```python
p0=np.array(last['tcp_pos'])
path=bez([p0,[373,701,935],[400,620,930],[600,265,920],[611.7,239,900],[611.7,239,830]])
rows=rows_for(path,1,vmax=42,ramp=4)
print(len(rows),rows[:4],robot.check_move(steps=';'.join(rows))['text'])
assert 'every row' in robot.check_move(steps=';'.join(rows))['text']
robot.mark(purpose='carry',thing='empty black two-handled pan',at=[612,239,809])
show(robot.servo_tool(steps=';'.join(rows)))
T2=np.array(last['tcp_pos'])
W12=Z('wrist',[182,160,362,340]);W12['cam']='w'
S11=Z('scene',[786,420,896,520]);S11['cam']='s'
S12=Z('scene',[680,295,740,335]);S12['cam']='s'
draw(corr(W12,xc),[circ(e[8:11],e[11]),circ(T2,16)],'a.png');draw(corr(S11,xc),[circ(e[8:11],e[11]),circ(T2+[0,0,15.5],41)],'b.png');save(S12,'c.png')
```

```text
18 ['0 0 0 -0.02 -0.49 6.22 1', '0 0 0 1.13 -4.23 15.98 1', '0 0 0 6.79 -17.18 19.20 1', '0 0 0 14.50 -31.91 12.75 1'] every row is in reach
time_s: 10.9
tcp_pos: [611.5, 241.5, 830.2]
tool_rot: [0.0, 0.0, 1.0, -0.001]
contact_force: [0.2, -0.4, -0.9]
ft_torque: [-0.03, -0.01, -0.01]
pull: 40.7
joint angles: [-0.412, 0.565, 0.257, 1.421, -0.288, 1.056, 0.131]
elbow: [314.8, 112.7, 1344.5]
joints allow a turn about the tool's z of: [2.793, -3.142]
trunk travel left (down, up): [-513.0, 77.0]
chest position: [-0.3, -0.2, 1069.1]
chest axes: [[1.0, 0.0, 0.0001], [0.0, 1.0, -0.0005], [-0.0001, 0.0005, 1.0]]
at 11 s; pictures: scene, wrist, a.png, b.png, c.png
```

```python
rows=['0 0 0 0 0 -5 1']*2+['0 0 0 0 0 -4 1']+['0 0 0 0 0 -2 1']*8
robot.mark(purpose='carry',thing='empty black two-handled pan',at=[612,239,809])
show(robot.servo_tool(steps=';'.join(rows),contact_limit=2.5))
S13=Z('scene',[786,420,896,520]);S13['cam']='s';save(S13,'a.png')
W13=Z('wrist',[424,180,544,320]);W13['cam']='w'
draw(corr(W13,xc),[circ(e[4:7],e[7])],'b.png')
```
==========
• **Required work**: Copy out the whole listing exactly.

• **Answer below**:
```python
p0=np.array(last['tcp_pos'])
path=bez([p0,[373,701,935],[400,620,930],[600,265,920],[611.7,239,900],[611.7,239,830]])
rows=rows_for(path,1,vmax=42,ramp=4)
print(len(rows),rows[:4],robot.check_move(steps=';'.join(rows))['text'])
assert 'every row' in robot.check_move(steps=';'.join(rows))['text']
robot.mark(purpose='carry',thing='empty black two-handled pan',at=[612,239,809])
show(robot.servo_tool(steps=';'.join(rows)))
T2=np.array(last['tcp_pos'])
W12=Z('wrist',[182,160,362,340]);W12['cam']='w'
S11=Z('scene',[786,420,896,520]);S11['cam']='s'
S12=Z('scene',[680,295,740,335]);S12['cam']='s'
draw(corr(W12,xc),[circ(e[8:11],e[11]),circ(T2,16)],'a.png');draw(corr(S11,xc),[circ(e[8:11],e[11]),circ(T2+[0,0,15.5],41)],'b.png');save(S12,'c.png')
```

```text
18 ['0 0 0 -0.02 -0.49 6.22 1', '0 0 0 1.13 -4.23 15.98 1', '0 0 0 6.79 -17.18 19.20 1', '0 0 0 14.50 -31.91 12.75 1'] every row is in reach
time_s: 10.9
tcp_pos: [611.5, 241.5, 830.2]
tool_rot: [0.0, 0.0, 1.0, -0.001]
contact_force: [0.2, -0.4, -0.9]
ft_torque: [-0.03, -0.01, -0.01]
pull: 40.7
joint angles: [-0.412, 0.565, 0.257, 1.421, -0.288, 1.056, 0.131]
elbow: [314.8, 112.7, 1344.5]
joints allow a turn about the tool's z of: [2.793, -3.142]
trunk travel left (down, up): [-513.0, 77.0]
chest position: [-0.3, -0.2, 1069.1]
chest axes: [[1.0, 0.0, 0.0001], [0.0, 1.0, -0.0005], [-0.0001, 0.0005, 1.0]]
at 11 s; pictures: scene, wrist, a.png, b.png, c.png
```

```python
rows=['0 0 0 0 0 -5 1']*2+['0 0 0 0 0 -4 1']+['0 0 0 0 0 -2 1']*8
robot.mark(purpose='carry',thing='empty black two-handled pan',at=[612,239,809])
show(robot.servo_tool(steps=';'.join(rows),contact_limit=2.5))
S13=Z('scene',[786,420,896,520]);S13['cam']='s';save(S13,'a.png')
W13=Z('wrist',[424,180,544,320]);W13['cam']='w'
draw(corr(W13,xc),[circ(e[4:7],e[7])],'b.png')
```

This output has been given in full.